Students at secondary schools and colleges in Australia and New Zealand will now be able to freely use Autodesk’s suite of software in classrooms. The development comes as part of Autodesk’s software for institutions program, which grants access to Autodesk programs to schools in select areas.
Teachers in schools that choose to use the software won’t be left out. They will be able to learn how to use Autodesk’s programs through the company’s Design the Future program, which not only gives instructors software training, but also provides them with lesson plans that integrate Autodesk software and apps.

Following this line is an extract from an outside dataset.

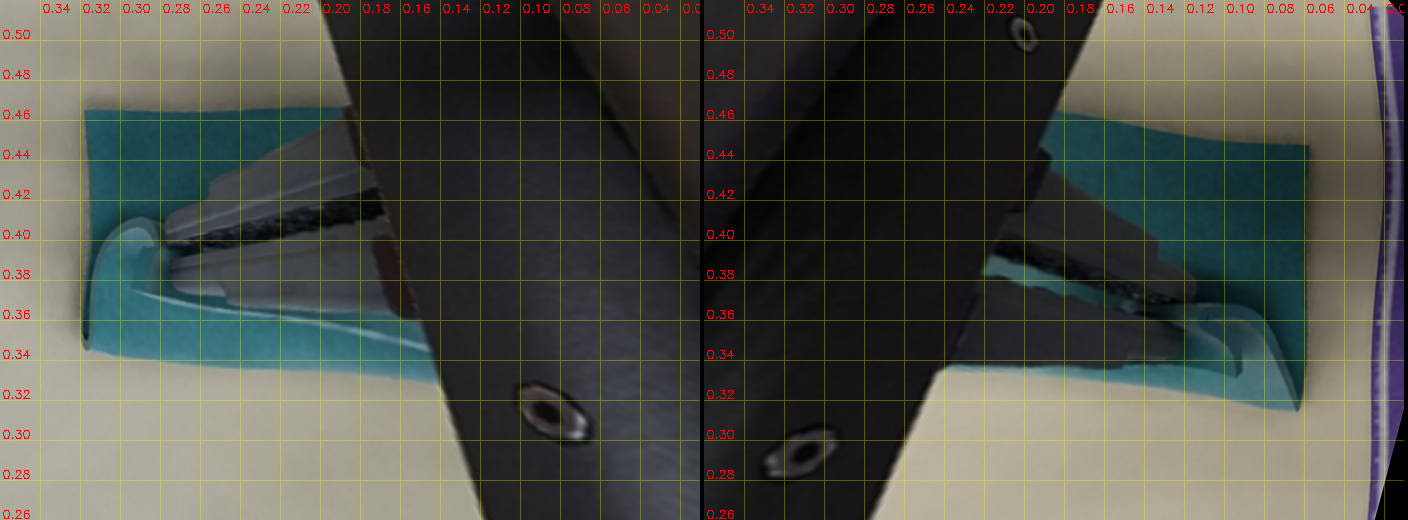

The company’s promise is worth an estimated $25 million. While their free software program isn’t specific to Australia and New Zealand—institutions of higher learning around the globe can sign up to get free access to the company’s software and apps— the announcement is significant because many students in these countries already use the software.
“We’ve recently expanded the use of Autodesk software in our Physics curriculum by having students design, 3D print and present a space-based observatory as part of their study in multi-wavelength astronomy. These hands-on learning activities, made possible by partnerships with industry, not only prepare them for the demands of STEAM-based courses, but also provide students with important skills valued by prospective employers,” said Milorad Cerovac, science and technology educator at King David School.
The University of Technology Sydney also already incorporates Autodesk software into one of its educational programs. The post-secondary school uses Autodesk software in its Bachelor of Construction Project Management program.
“In addition to working through traditional applications of the software, such as scheduling and clash detection, students are able to render their designs as immersive, photorealistic, 3D environments. This allows for more detailed critique, and enhancing learning. Working with Autodesk has also transformed the way we teach cost management and construction technologies, enabling students to think seamlessly in three, four, and five dimensions,” said Heather MacDonald, associate professor & head of the School of Built Environment, Faculty of Design Architecture and Building, University of Technology Sydney.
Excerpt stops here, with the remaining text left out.